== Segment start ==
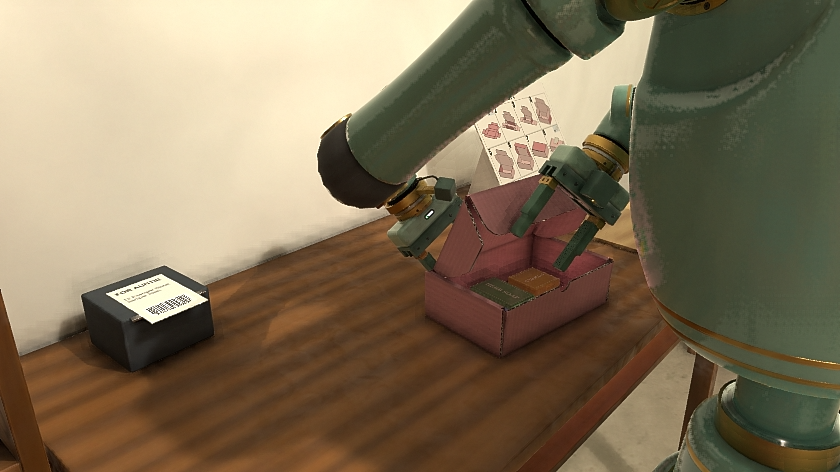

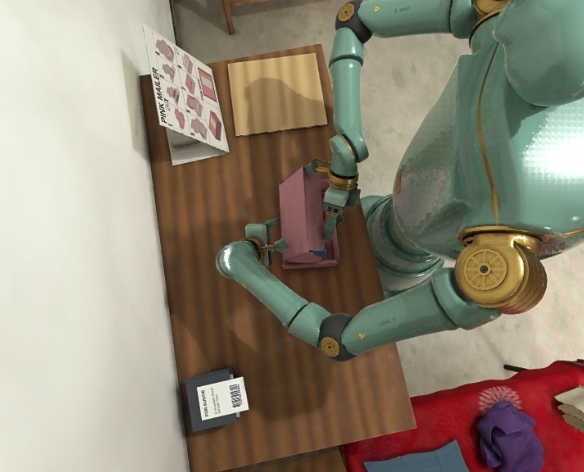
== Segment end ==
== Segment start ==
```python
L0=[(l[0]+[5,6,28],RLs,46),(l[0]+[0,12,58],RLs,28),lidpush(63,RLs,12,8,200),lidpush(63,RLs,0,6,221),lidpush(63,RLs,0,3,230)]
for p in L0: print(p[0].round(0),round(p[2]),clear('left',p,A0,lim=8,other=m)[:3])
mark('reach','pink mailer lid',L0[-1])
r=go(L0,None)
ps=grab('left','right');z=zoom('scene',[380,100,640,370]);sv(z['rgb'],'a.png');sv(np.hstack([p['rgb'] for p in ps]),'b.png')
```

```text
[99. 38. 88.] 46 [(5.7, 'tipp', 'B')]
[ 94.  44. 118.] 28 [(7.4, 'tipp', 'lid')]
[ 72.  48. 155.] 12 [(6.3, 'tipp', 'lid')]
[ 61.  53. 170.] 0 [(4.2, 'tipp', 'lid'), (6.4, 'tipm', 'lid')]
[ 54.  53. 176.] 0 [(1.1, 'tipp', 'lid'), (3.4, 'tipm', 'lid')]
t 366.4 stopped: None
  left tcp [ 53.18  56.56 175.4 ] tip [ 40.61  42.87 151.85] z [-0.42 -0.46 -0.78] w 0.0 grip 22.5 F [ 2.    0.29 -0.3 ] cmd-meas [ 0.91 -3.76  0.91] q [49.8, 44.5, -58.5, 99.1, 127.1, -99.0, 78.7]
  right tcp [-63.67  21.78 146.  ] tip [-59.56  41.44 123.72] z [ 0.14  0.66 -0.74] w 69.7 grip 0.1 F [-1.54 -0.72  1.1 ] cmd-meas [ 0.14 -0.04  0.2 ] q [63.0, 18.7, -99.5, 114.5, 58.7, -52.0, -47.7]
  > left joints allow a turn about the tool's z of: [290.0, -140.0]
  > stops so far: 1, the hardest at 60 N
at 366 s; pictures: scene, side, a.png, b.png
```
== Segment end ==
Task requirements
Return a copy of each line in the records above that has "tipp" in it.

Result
[99. 38. 88.] 46 [(5.7, 'tipp', 'B')]
[ 94.  44. 118.] 28 [(7.4, 'tipp', 'lid')]
[ 72.  48. 155.] 12 [(6.3, 'tipp', 'lid')]
[ 61.  53. 170.] 0 [(4.2, 'tipp', 'lid'), (6.4, 'tipm', 'lid')]
[ 54.  53. 176.] 0 [(1.1, 'tipp', 'lid'), (3.4, 'tipm', 'lid')]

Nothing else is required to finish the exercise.